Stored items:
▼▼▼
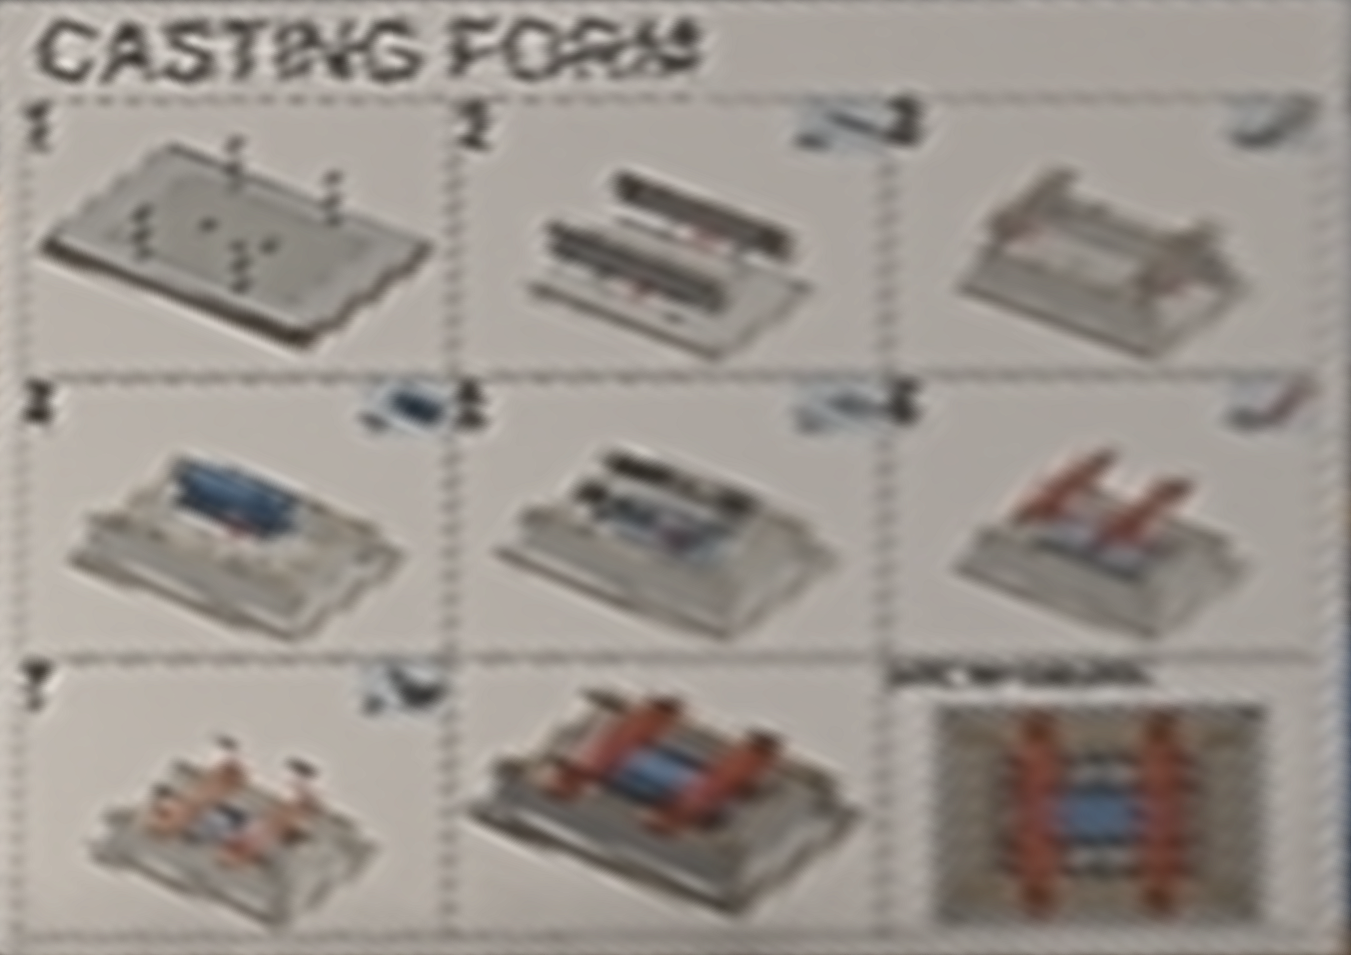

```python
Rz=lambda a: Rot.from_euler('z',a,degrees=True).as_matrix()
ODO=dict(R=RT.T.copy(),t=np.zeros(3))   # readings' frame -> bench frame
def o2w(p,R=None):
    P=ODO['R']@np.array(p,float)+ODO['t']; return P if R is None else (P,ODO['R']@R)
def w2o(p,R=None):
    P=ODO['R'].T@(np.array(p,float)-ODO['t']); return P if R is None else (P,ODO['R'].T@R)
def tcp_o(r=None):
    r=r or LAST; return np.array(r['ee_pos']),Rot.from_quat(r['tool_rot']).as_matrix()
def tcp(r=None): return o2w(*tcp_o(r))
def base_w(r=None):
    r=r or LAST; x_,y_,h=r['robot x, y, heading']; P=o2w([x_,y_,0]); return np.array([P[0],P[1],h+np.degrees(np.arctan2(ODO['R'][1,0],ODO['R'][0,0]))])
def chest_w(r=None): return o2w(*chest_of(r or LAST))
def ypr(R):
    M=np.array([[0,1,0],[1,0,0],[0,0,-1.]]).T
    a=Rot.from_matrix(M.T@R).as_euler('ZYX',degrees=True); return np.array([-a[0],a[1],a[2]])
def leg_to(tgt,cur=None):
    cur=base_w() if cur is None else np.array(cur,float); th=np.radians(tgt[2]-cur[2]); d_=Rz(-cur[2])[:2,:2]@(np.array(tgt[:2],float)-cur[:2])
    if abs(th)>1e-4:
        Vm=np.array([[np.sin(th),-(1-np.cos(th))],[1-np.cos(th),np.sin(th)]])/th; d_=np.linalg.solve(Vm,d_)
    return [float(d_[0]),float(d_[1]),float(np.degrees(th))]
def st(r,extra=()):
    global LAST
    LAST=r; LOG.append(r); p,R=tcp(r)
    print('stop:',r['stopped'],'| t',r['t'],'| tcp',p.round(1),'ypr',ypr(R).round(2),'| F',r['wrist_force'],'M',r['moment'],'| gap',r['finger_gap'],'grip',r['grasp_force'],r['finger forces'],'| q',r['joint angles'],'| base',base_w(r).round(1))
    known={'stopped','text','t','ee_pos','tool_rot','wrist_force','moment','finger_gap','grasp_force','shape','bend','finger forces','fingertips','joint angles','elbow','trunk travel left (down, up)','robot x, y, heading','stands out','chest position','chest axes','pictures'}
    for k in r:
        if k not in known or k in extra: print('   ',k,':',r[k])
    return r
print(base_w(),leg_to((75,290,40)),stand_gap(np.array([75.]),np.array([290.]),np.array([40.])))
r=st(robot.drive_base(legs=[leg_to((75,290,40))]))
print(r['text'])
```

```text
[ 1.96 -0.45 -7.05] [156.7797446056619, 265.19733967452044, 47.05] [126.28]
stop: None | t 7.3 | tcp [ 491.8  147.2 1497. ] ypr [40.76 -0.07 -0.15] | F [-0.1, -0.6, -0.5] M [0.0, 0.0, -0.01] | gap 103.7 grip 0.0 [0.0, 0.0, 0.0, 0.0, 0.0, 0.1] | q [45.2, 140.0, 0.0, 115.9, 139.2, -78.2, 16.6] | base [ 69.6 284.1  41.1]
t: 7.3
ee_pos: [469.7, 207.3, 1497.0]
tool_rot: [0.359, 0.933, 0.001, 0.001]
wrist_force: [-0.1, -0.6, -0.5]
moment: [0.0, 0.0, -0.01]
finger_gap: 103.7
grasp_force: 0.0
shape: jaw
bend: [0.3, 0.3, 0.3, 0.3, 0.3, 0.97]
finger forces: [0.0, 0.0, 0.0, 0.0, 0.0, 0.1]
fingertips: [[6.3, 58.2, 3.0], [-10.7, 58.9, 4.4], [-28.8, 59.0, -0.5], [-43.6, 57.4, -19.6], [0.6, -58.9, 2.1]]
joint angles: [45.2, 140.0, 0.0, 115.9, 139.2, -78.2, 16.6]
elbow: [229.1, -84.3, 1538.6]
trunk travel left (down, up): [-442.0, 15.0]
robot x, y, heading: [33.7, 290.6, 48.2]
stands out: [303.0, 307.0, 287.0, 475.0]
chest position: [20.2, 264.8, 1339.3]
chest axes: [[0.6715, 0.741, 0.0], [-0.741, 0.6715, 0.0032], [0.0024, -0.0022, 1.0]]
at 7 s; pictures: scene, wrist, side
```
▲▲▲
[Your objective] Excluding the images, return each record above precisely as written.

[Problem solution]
```python
Rz=lambda a: Rot.from_euler('z',a,degrees=True).as_matrix()
ODO=dict(R=RT.T.copy(),t=np.zeros(3))   # readings' frame -> bench frame
def o2w(p,R=None):
    P=ODO['R']@np.array(p,float)+ODO['t']; return P if R is None else (P,ODO['R']@R)
def w2o(p,R=None):
    P=ODO['R'].T@(np.array(p,float)-ODO['t']); return P if R is None else (P,ODO['R'].T@R)
def tcp_o(r=None):
    r=r or LAST; return np.array(r['ee_pos']),Rot.from_quat(r['tool_rot']).as_matrix()
def tcp(r=None): return o2w(*tcp_o(r))
def base_w(r=None):
    r=r or LAST; x_,y_,h=r['robot x, y, heading']; P=o2w([x_,y_,0]); return np.array([P[0],P[1],h+np.degrees(np.arctan2(ODO['R'][1,0],ODO['R'][0,0]))])
def chest_w(r=None): return o2w(*chest_of(r or LAST))
def ypr(R):
    M=np.array([[0,1,0],[1,0,0],[0,0,-1.]]).T
    a=Rot.from_matrix(M.T@R).as_euler('ZYX',degrees=True); return np.array([-a[0],a[1],a[2]])
def leg_to(tgt,cur=None):
    cur=base_w() if cur is None else np.array(cur,float); th=np.radians(tgt[2]-cur[2]); d_=Rz(-cur[2])[:2,:2]@(np.array(tgt[:2],float)-cur[:2])
    if abs(th)>1e-4:
        Vm=np.array([[np.sin(th),-(1-np.cos(th))],[1-np.cos(th),np.sin(th)]])/th; d_=np.linalg.solve(Vm,d_)
    return [float(d_[0]),float(d_[1]),float(np.degrees(th))]
def st(r,extra=()):
    global LAST
    LAST=r; LOG.append(r); p,R=tcp(r)
    print('stop:',r['stopped'],'| t',r['t'],'| tcp',p.round(1),'ypr',ypr(R).round(2),'| F',r['wrist_force'],'M',r['moment'],'| gap',r['finger_gap'],'grip',r['grasp_force'],r['finger forces'],'| q',r['joint angles'],'| base',base_w(r).round(1))
    known={'stopped','text','t','ee_pos','tool_rot','wrist_force','moment','finger_gap','grasp_force','shape','bend','finger forces','fingertips','joint angles','elbow','trunk travel left (down, up)','robot x, y, heading','stands out','chest position','chest axes','pictures'}
    for k in r:
        if k not in known or k in extra: print('   ',k,':',r[k])
    return r
print(base_w(),leg_to((75,290,40)),stand_gap(np.array([75.]),np.array([290.]),np.array([40.])))
r=st(robot.drive_base(legs=[leg_to((75,290,40))]))
print(r['text'])
```

```text
[ 1.96 -0.45 -7.05] [156.7797446056619, 265.19733967452044, 47.05] [126.28]
stop: None | t 7.3 | tcp [ 491.8  147.2 1497. ] ypr [40.76 -0.07 -0.15] | F [-0.1, -0.6, -0.5] M [0.0, 0.0, -0.01] | gap 103.7 grip 0.0 [0.0, 0.0, 0.0, 0.0, 0.0, 0.1] | q [45.2, 140.0, 0.0, 115.9, 139.2, -78.2, 16.6] | base [ 69.6 284.1  41.1]
t: 7.3
ee_pos: [469.7, 207.3, 1497.0]
tool_rot: [0.359, 0.933, 0.001, 0.001]
wrist_force: [-0.1, -0.6, -0.5]
moment: [0.0, 0.0, -0.01]
finger_gap: 103.7
grasp_force: 0.0
shape: jaw
bend: [0.3, 0.3, 0.3, 0.3, 0.3, 0.97]
finger forces: [0.0, 0.0, 0.0, 0.0, 0.0, 0.1]
fingertips: [[6.3, 58.2, 3.0], [-10.7, 58.9, 4.4], [-28.8, 59.0, -0.5], [-43.6, 57.4, -19.6], [0.6, -58.9, 2.1]]
joint angles: [45.2, 140.0, 0.0, 115.9, 139.2, -78.2, 16.6]
elbow: [229.1, -84.3, 1538.6]
trunk travel left (down, up): [-442.0, 15.0]
robot x, y, heading: [33.7, 290.6, 48.2]
stands out: [303.0, 307.0, 287.0, 475.0]
chest position: [20.2, 264.8, 1339.3]
chest axes: [[0.6715, 0.741, 0.0], [-0.741, 0.6715, 0.0032], [0.0024, -0.0022, 1.0]]
at 7 s; pictures: scene, wrist, side
```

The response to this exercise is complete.